David Hawkins makes the point in his interview that, historically, it is true to say that scientists have not had the burden of responsibility for the application of their science, precisely because the gap between discovery and application has been so lengthy.

He comments, "the argument is [that] as the gap gets shorter, the inevitable commitment to the consequences becomes more meaningful. But [at the end of World War II] it was considered a very debatable point."

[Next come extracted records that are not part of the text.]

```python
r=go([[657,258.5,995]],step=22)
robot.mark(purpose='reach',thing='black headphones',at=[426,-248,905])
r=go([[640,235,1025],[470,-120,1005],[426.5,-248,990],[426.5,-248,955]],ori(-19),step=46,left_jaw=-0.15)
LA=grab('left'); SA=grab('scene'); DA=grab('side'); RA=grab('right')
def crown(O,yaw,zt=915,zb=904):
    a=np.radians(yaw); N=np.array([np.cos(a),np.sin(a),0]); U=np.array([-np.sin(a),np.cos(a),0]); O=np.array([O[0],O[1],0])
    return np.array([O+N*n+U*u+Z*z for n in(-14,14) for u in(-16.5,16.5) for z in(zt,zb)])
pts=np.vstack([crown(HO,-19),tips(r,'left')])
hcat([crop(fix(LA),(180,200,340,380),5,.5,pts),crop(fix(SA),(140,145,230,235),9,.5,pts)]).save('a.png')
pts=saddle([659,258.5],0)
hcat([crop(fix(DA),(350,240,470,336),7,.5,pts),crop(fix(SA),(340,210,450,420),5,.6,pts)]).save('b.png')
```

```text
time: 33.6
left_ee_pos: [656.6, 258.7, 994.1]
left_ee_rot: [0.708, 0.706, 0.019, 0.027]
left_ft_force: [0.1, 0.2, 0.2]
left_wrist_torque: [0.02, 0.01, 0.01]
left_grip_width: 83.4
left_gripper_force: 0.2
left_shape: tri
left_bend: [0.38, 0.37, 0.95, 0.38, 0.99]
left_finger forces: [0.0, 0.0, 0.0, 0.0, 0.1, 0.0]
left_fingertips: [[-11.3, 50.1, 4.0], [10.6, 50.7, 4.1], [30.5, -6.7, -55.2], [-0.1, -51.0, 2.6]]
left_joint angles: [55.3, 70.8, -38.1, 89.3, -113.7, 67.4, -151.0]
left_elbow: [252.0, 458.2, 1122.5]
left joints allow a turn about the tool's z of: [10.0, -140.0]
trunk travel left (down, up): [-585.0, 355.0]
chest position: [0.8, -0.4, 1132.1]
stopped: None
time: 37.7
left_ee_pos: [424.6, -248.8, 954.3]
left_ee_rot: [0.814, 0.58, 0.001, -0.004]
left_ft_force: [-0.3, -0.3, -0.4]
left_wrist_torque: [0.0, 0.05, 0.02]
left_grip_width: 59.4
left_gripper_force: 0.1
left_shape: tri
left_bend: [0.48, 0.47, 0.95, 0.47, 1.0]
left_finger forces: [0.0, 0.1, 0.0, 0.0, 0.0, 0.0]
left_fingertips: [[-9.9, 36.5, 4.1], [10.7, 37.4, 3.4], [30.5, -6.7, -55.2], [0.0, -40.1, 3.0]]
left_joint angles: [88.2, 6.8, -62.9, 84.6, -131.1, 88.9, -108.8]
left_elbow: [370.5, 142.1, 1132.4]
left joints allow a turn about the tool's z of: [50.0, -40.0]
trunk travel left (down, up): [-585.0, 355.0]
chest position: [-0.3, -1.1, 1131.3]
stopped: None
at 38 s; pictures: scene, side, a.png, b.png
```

Of those involved in the Manhattan Project, Hawkins says, "Everyone's life was being changed, changed radically I think, and irreversibly . . . We all did know we were involved in something which would alter the nature of the world. We understood less, perhaps, the reflex effect upon ourselves . . . A part of this reflex effect lay simply in the transformation of academic physicists, chemists and mathematicians into creators of a radically new weaponry."

In short, scientists were unable to predict the social shock waves that would be set off by their creation. They were not wholly aware of the consequences of their actions or the impact their scientific "success story" was to have on the world.

Although Joseph Rotblat played an active role in the bomb's development, he draws what he considers to be a clear and necessary connection between science and its applications.

He tells Palevsky, "I have always thought about science in humanitarian terms . . . science should have a purpose. The purpose is to serve mankind. I have always followed Francis Bacon's thoughts in 'Instauratio Magna' that science should not just be for the pleasure of the mind but also to improve the lot of man. To work on the bomb was completely against these principles."

His own rationale for working on the bomb was "to prevent Hitler from using his bomb." Rotblat is well-known today as a pioneer of the Pugwash Conferences on Science and World Affairs, which promote nuclear disarmament. Together, Rotblat and the conferences were awarded the Nobel Peace Prize in 1995.

Are scientists today more aware of the consequences of their work? Rotblat argues that they are, and the number of ethics committees vetting research proposals and new drugs suggests that more time and effort is put into attempting to predict the implications or ethics of science.

The public is also much more keenly aware of the effects scientific research may have on people -- the debates over genetically modified foods, fertility treatments and human cloning are a few contemporary examples.

In terms of the glimpse these interviews give us of the world of the Manhattan Project scientists, this book is insightful. However, Palevsky's own personal journey, her attempt to come to terms with her parents' involvement, is -- unsurprisingly -- somewhat sentimental and to a certain degree seems to prevent her from taking a more active role as a "synthesizer" or analyst of the arguments and themes that emerge in the book.

Although she attempts to bring the various arguments and opinions together in the book's epilogue, it remains a disappointing and fragmented end to an otherwise fascinating book.

Fiona Webster is a freelance writer based in Tokyo.